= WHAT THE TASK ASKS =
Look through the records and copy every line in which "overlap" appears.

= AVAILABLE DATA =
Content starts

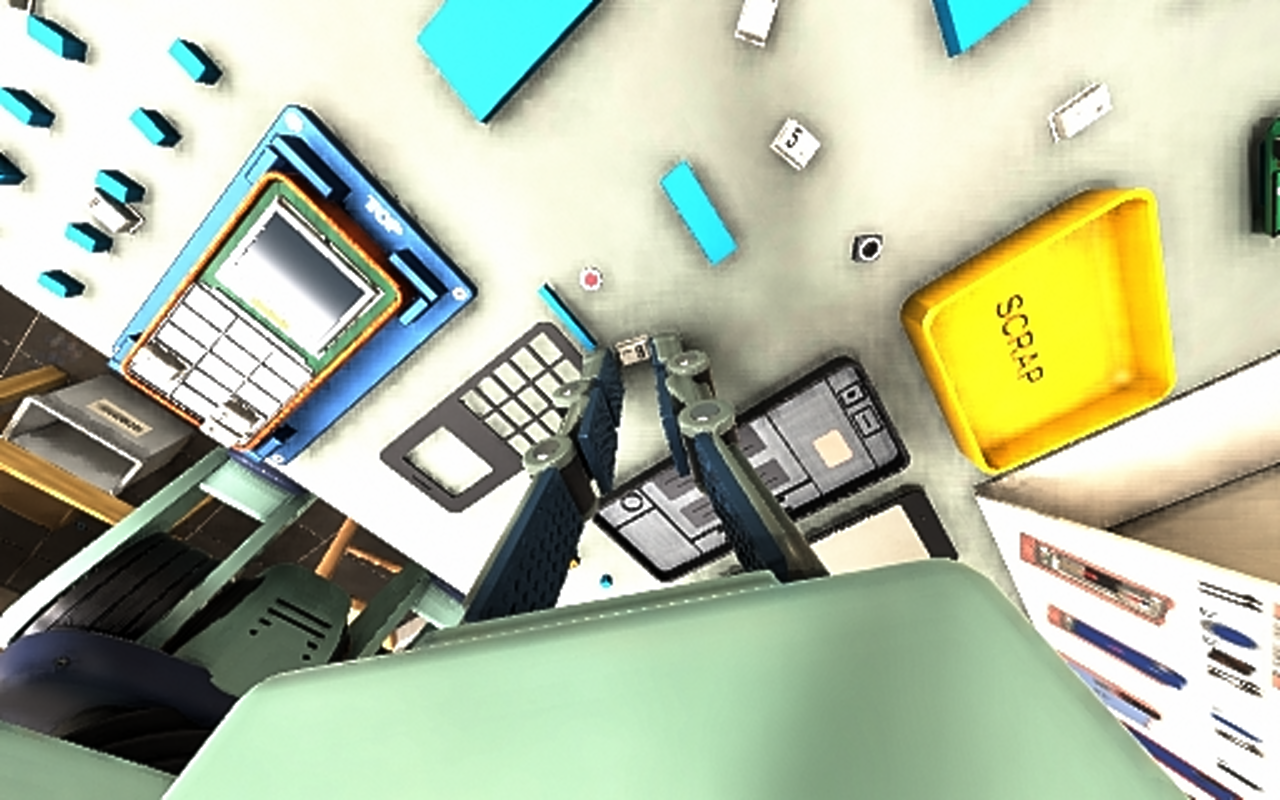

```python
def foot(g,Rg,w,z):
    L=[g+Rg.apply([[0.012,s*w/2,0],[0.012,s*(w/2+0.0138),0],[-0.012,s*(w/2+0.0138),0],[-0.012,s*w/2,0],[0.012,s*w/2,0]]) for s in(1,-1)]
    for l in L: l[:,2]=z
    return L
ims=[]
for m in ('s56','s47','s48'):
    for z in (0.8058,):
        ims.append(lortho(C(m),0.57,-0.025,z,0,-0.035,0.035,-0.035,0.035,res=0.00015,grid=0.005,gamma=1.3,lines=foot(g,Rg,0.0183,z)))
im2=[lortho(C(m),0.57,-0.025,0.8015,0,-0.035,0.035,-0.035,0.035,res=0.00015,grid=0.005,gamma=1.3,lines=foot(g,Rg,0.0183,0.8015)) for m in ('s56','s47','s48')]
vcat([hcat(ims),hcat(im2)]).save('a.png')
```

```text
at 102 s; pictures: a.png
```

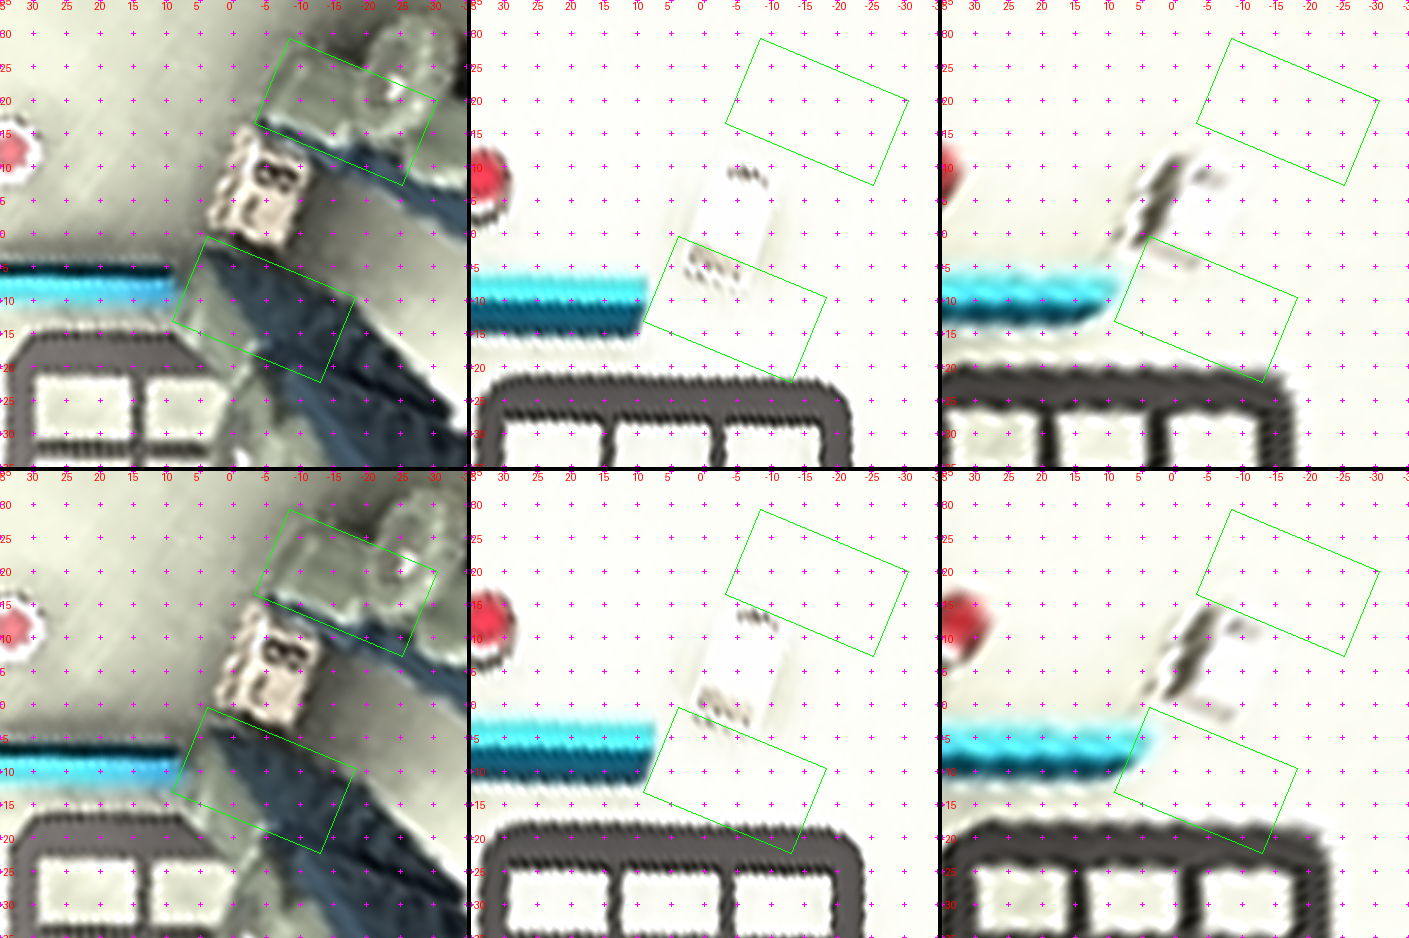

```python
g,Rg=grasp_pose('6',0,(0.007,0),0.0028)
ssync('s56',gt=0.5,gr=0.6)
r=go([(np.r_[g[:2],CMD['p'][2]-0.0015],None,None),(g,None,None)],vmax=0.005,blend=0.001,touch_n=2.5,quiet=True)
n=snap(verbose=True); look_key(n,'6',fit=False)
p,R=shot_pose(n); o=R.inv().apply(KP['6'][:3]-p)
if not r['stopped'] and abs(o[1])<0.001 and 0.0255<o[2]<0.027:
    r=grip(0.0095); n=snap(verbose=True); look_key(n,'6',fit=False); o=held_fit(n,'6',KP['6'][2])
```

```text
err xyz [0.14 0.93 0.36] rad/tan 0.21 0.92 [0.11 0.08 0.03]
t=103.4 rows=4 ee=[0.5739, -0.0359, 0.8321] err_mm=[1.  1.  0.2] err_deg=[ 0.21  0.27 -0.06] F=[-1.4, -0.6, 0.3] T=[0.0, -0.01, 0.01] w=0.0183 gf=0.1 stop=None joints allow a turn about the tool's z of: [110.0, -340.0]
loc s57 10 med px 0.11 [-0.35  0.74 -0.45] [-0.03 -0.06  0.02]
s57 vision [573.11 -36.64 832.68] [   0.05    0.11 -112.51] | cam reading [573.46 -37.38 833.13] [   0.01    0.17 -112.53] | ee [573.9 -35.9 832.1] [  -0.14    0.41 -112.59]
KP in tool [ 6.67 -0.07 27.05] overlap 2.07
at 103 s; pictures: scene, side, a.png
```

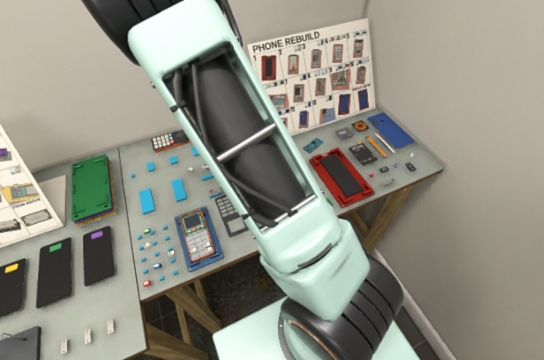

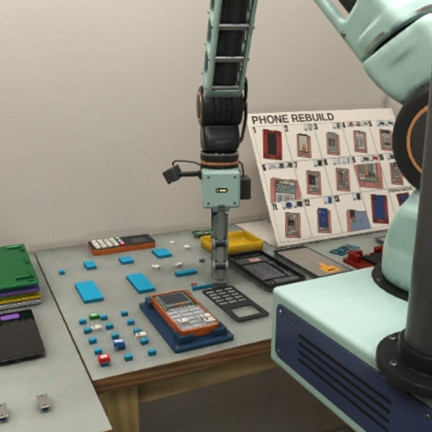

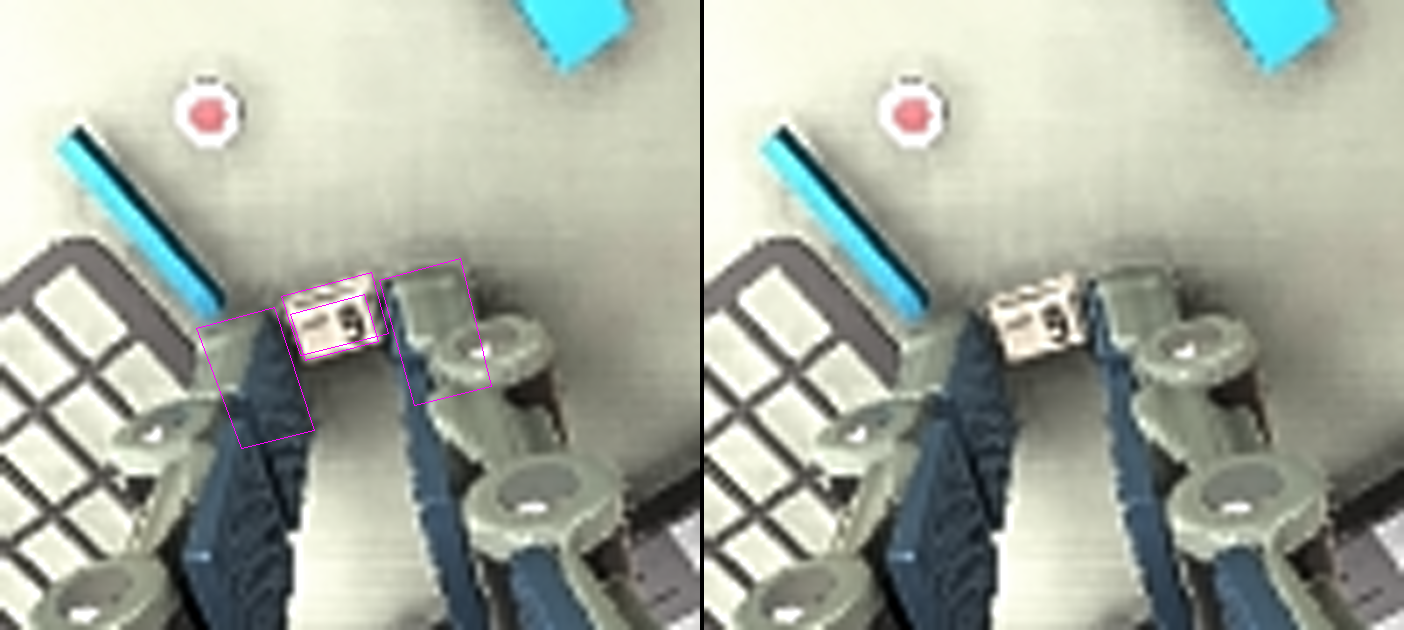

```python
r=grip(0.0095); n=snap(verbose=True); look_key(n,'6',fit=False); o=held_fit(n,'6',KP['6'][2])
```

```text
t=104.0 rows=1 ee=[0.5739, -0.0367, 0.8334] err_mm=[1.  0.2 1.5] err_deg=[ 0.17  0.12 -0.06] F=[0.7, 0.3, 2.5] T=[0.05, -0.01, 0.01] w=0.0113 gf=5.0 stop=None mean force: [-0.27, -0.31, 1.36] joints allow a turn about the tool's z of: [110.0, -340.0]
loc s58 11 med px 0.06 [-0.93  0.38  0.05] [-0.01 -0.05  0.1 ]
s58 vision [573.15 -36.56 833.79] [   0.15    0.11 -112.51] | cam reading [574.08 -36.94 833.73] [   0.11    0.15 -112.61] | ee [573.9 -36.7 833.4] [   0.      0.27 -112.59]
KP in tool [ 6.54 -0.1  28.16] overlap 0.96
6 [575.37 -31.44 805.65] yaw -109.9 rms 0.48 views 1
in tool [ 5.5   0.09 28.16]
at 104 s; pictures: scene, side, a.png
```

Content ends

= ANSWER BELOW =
KP in tool [ 6.67 -0.07 27.05] overlap 2.07
KP in tool [ 6.54 -0.1  28.16] overlap 0.96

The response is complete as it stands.